Every Other Day
Page 5
- Background:
- Text Font:
- Text Size:
- Line Height:
- Line Break Height:
- Frame:
“McCormick’s tests are always multiple choice,” John Michael continued, the word multiple picking up the cadence and melody of his accent more than any of its neighbors. “Which makes you a very lucky girl.”
“Because even if I guess completely randomly, I’ll still probably end up getting some of the questions right?”
“No,” Skylar said. “Because all multiple-choice tests are subject to … the code!”
I must have looked as clueless as I felt.
“It is like this,” John Michael explained. “Multiple-choice tests are written by people, yes? And the people, they tend to write them in a certain way. The code is Darryl’s theory about the way the tests are written. And if you know how a test is written, you can pass it, even if you do not know the answers in and of themselves.”
“Seriously?” I asked.
Skylar nodded. “Darryl took the AP psychology exam last year, just for fun. He only missed two multiple-choice questions, and he never even took the class.”
Okay, that was kind of impressive.
“So what’s the code?” I couldn’t help lowering my voice to a whisper as I spoke. There was a certain solemnity to this moment.
“It’s pretty simple.”
It took me a minute to realize that Darryl was the one speaking. His voice was low in volume, but higher in pitch than I’d expected it to be, given his size.

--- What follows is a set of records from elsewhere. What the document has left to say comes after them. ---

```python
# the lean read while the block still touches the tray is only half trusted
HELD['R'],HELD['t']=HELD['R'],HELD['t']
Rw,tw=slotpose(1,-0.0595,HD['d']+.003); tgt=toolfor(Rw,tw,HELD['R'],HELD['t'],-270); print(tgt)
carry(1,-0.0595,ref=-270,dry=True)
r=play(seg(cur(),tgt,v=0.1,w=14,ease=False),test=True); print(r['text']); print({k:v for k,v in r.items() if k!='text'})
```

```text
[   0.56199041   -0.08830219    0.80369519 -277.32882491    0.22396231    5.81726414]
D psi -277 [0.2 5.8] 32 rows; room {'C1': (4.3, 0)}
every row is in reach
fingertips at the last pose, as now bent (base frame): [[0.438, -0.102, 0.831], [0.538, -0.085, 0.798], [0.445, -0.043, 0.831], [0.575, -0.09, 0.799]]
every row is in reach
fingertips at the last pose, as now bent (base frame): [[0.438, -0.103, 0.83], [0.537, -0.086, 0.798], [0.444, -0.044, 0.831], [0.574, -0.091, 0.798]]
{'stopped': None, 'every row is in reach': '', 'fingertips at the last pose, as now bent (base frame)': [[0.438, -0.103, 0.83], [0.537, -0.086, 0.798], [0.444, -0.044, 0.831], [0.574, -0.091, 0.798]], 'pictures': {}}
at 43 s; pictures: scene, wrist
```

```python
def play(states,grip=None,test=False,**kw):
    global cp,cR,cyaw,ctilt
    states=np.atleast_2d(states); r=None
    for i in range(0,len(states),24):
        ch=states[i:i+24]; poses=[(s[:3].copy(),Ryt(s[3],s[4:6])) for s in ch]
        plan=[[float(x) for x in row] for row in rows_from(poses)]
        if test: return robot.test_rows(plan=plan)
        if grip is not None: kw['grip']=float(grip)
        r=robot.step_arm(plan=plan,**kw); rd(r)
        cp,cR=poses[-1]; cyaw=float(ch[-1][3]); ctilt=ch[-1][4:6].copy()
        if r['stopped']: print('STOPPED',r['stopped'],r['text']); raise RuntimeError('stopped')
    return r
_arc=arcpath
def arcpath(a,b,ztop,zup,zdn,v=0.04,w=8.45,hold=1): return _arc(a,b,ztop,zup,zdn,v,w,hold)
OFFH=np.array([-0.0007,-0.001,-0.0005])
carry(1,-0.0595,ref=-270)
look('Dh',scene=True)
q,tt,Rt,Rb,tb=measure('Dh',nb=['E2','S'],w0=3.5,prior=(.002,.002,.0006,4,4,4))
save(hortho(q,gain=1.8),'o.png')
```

“McCormick’s tests have four choices, A through D. One is the correct answer. Two are decoys. The fourth can be anything, except that it’s not related to the first three.”
I really wasn’t following here.
“All you have to do is figure out which answer matches up to two different decoys,” Skylar said. “So say you’ve got a test that asks you, I don’t know … what the color and consistency of a zombie’s tongue is.”
Genevieve giggled and then popped a french fry into her mouth. Clearly, she’d never been up close and personal with the walking dead, because ew.
“Ahem,” Skylar said, clearing her throat, but she spoiled the effect by reaching over and stealing one of Genevieve’s fries. “So, anyway, what is the color and consistency of a zombie’s tongue? (a) black and hardened, (b) black and rotting, (c) brown and rotting, or (d) blue and scabby?”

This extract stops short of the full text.